AMERICAN DREDGING COMPANY Plaintiff, against PLAZA PETROLEUM INCORPORATED, KERR-MCGEE REFINING CORPORATION, ROYAL PETROLEUM, a division of KERR-MCGEE REFINING CORPORATION, and EKLOF MARINE CORPORATION, Defendants.


The opinion of the court was delivered by: STERLING JOHNSON, JR.

 JOHNSON, District Judge:

 Plaintiff American Dredging Company ("ADC") purchased 38,000 gallons of "No. 2 fuel oil" from Plaza Petroleum Inc. ("Plaza"). Plaza, in turn, contacted Royal Petroleum, a division of Kerr McGee Refining Corporation, Inc. (collectively "KMRC") and purchased 38,000 gallons of fuel from KMRC. Eklof Marine Corp. ("Eklof") was engaged to transport the fuel. Plaintiff alleges that the oil it received was contaminated and seeks monetary compensation for the damages that such contamination caused.

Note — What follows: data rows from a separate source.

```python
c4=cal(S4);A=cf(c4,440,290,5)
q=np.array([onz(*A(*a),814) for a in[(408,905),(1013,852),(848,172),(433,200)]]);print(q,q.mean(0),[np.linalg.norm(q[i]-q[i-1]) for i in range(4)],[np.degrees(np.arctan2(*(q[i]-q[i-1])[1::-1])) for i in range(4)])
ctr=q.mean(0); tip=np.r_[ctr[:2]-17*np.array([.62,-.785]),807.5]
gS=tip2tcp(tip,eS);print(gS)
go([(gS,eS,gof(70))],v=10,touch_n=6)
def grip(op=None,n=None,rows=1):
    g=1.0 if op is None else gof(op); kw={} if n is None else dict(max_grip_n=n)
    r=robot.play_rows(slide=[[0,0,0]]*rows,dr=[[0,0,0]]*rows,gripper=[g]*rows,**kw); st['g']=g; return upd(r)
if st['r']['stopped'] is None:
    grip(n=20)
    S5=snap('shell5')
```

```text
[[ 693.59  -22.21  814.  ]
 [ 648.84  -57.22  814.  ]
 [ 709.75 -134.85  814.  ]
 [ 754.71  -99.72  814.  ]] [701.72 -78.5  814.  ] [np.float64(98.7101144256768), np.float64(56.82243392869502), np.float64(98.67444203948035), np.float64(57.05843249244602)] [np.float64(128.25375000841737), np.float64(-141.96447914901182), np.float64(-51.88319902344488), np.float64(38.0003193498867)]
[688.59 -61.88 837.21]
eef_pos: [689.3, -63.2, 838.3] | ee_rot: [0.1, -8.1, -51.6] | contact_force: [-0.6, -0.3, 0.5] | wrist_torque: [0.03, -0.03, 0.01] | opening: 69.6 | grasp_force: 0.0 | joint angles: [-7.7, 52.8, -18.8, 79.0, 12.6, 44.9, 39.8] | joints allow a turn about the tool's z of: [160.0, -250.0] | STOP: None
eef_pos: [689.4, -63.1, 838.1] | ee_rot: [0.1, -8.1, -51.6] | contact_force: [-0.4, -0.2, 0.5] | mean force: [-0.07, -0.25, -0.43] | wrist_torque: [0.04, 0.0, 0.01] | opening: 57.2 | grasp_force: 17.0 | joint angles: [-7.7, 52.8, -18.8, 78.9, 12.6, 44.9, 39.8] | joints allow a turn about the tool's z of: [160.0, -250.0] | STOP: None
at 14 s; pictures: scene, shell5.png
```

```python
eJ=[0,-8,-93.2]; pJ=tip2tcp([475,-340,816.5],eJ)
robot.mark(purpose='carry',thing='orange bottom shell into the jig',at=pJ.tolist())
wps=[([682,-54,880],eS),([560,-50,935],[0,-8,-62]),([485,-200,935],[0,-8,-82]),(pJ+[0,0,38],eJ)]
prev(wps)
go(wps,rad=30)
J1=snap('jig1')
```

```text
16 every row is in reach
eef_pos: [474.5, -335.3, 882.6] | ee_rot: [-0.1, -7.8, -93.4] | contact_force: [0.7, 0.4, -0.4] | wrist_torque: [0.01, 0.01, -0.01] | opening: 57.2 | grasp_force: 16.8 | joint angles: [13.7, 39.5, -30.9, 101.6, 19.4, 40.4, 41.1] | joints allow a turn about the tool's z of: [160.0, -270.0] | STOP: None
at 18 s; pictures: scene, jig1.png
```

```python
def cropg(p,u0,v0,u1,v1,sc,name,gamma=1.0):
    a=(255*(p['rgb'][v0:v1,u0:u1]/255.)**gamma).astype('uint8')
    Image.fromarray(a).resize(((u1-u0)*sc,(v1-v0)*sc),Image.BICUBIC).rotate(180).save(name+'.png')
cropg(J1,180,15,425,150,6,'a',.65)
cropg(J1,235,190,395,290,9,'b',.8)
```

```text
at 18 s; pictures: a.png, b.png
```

Defendants Plaza and KMRC move for summary judgment. Each of the motions has been fully briefed and oral argument was heard on January 17, 1992.

 a. Plaza's Motion

 "Under Fed.R.Civ.P. 56(c), summary judgment should be granted if there is no genuine issue of material fact and the moving party is entitled to judgment as a matter of law. 'Viewing the evidence produced in the light most favorable to the nonmovant, if a rational trier could not find for the nonmovant, then there is no genuine issue of material fact and entry of summary judgment is appropriate.'" Suburban Propane v. Proctor Gas, Inc., 953 F.2d 780 (2d Cir. 1992). Furthermore, when the issue is construction of a contract, summary judgment is proper only when the contract is "'wholly unambiguous.'" Mycak v. Honeywell, Inc., 953 F.2d 798 (2d Cir. 1992) quoting Wards Co. v. Stamford Ridgeway Assocs., 761 F.2d 117, 120 (2d Cir. 1985)). The mere assertion of ambiguity is insufficient to preclude summary judgment.

 Plaintiff raises four claims against Plaza: (1) breach of express warranty; (2) breach of implied warranty of merchantability; (c) negligently shipping the fuel on the Eklof barge; and (4) unseaworthiness of the Eklof barge.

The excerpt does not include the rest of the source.